Thursday

Federal Researchers Tested AIDS Drugs on Foster Children Without Basic Protection

Tuskegee, New York. When did we decide that it was no longer necessary to respect the humanity of our citizenry.

Illinois officials believe none of their nearly 200 foster children in AIDS studies got independent monitors. New York City could find records showing 142 less than a third of the 465 foster children in AIDS drug trials got such monitors even though city policy required them. The city has asked an outside firm to investigate.

To gain access to hundreds of HIV-infected foster children, federally funded researchers promised in writing to provide an independent advocate to safeguard the kids' well-being as they tested potent AIDS drugs. But most of the time, that special protection never materialized, an Associated Press review has found. The research funded by the National Institutes of Health spanned the country. It was most widespread in the 1990s as foster care agencies sought treatments for their HIV-infected children that weren't yet available in the marketplace. The practice ensured that foster children mostly poor or minority received care from world-class researchers at government expense, slowing their rate of death and extending their lives.
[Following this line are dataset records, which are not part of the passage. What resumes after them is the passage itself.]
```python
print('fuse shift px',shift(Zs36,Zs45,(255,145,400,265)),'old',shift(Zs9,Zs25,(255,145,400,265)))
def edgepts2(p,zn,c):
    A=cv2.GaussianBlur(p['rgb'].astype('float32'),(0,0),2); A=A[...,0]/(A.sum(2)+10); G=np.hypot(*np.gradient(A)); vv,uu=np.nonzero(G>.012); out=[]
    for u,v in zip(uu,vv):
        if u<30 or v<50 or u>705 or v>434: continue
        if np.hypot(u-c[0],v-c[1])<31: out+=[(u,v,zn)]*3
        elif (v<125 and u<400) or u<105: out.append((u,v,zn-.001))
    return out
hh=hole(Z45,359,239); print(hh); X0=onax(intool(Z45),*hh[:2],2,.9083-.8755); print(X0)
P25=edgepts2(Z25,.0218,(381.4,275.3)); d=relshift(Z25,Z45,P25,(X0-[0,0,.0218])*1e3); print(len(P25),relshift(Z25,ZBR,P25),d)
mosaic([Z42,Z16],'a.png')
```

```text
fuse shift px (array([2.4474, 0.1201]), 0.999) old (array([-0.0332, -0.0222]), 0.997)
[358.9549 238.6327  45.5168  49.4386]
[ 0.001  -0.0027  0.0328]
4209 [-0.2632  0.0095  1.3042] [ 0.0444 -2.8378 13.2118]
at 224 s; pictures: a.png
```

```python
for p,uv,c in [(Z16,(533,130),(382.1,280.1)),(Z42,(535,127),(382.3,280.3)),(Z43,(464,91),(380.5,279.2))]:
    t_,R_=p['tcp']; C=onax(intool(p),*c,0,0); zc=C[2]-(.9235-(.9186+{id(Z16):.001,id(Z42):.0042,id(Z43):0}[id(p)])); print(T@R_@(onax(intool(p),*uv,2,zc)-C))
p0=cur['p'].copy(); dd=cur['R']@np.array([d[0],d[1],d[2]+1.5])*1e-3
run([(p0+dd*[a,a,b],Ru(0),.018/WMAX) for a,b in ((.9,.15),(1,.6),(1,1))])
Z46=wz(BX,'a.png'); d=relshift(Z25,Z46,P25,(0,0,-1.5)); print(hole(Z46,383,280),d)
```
But it also exposed a vulnerable population to the risks of medical research and drugs that were known to have serious side effects in adults and for which the safety for children was unknown. The research was conducted in at least seven states Illinois, Louisiana, Maryland, New York, North Carolina, Colorado and Texas and involved more than four dozen different studies. The foster children ranged from infants to late teens, according to interviews and government records.